Selon ses détracteurs, la CPS ne peut même pas compter sur le soutien des 14 000 Casques bleus de la Mission de maintien de la paix de l'ONU en Centrafrique (Minusca), alors que les Nations unies en sont le parrain et le principal bailleur de fonds. La Cour Pénale spéciale dispose d'un budget annuel de 12 millions d'euros, principalement fourni par l'ONU, l'UE et les Etats-Unis.
"Les décisions des juges doivent être appliquées par d’autres entités. Il y a au moins 25 mandats d’arrêts mais ni la Minusca, ni les autorités centrafricaines ne les exécutent alors que cela fait partie de leur mandat", dénonce Alice Banens, conseillère juridique pour Amnesty International.
"La véritable question maintenant est de savoir si nos mandats, y compris ceux destinés aux gros poissons, seront exécutés", admet le président centrafricain de la Cour, Michel Landry Louanga.

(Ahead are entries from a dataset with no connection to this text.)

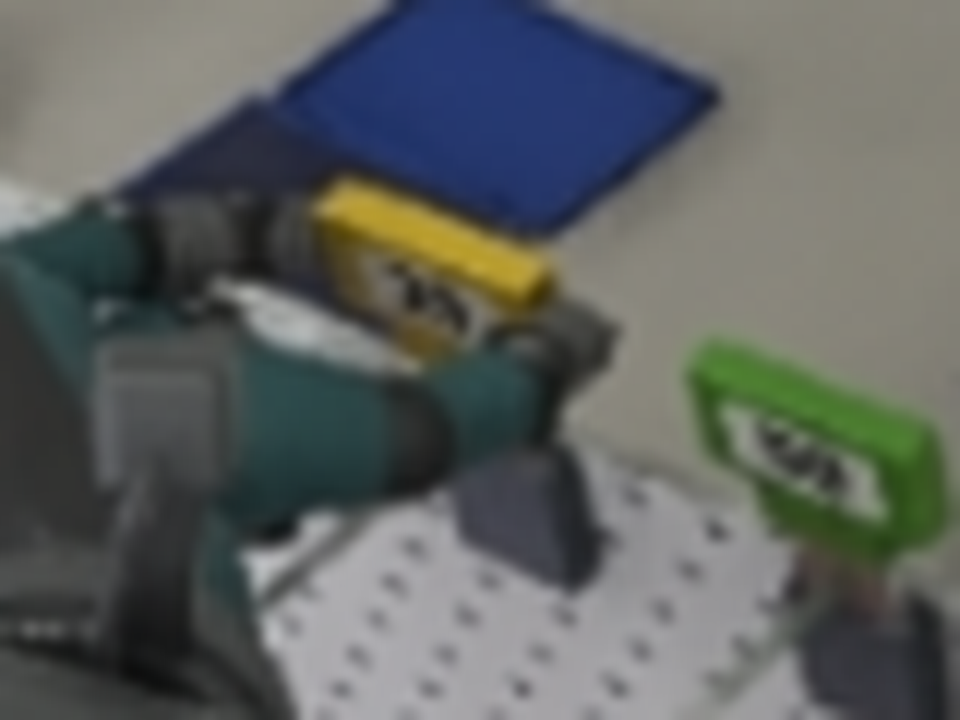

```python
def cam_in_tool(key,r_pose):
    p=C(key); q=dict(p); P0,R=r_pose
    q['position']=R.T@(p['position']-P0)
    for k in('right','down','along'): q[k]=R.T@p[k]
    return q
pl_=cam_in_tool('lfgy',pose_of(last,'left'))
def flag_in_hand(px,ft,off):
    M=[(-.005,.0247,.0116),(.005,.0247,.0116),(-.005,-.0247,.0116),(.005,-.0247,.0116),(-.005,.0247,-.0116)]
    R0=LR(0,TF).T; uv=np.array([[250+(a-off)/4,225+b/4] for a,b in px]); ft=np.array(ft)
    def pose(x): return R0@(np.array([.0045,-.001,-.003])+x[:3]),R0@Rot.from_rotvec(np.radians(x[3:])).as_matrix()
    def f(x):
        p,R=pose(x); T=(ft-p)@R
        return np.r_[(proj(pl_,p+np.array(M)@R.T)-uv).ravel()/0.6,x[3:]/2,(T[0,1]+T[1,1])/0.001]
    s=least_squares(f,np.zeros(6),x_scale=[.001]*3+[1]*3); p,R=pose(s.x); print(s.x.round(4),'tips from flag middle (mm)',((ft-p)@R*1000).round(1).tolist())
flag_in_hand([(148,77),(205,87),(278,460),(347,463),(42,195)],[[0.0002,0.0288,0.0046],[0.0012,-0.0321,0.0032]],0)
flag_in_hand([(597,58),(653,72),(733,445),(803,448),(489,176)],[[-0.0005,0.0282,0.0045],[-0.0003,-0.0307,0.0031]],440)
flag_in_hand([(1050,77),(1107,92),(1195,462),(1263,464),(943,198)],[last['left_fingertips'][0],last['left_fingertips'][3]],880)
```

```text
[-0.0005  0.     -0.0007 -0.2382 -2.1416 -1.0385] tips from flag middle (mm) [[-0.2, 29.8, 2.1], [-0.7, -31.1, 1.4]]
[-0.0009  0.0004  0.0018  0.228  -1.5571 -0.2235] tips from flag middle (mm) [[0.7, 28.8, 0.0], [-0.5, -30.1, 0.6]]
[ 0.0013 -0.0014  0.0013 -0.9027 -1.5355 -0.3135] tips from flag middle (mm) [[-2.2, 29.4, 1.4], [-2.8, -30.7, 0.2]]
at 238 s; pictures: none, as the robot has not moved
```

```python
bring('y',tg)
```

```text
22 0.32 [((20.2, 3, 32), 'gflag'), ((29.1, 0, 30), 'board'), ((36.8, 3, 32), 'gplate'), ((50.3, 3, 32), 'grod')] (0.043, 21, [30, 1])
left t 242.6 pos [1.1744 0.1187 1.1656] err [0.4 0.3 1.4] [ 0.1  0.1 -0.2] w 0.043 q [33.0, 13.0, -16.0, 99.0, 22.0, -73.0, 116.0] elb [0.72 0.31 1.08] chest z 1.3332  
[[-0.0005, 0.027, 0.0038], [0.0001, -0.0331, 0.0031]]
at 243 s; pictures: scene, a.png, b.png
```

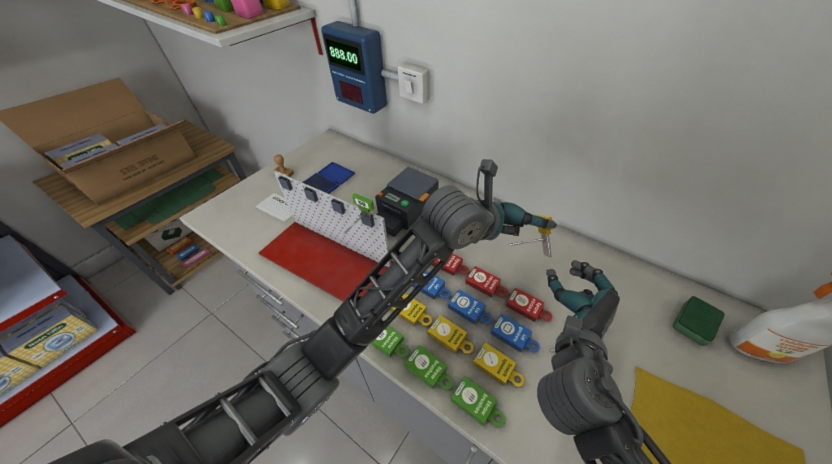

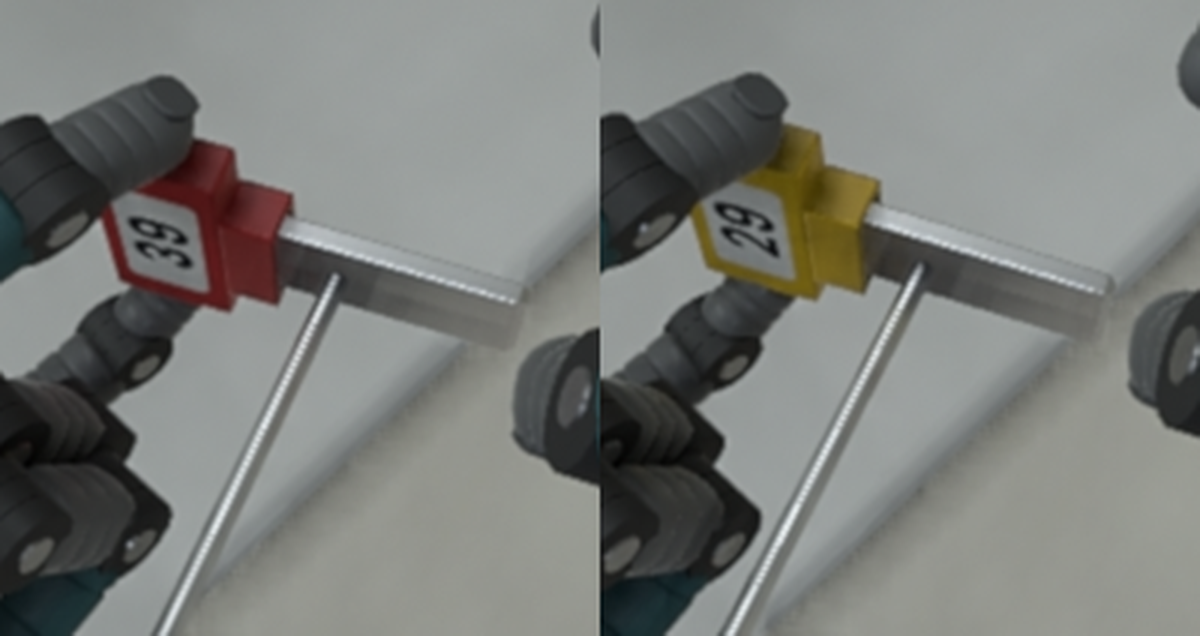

La CPS est aussi affligée par une logistique défaillante qui n'a pas aidé à sa mise en place extrêmement longue. Les deux derniers juges étrangers ont pris leurs fonctions en février et "des postes clés de la CPS restent vacants et difficiles à pourvoir", déplore l'ONG Human Rights Watch (HRW).
"La situation de la CPS est particulière, c’est une juridiction qui fonctionne alors qu’il y a encore des affrontements et nos détracteurs l’oublient", plaide le président Louanga. "Malgré tout, nous réussissons à monter des procédures pour crimes de guerre et ça n’arrive nulle part ailleurs, il n’y a pas de comparaisons dans le monde".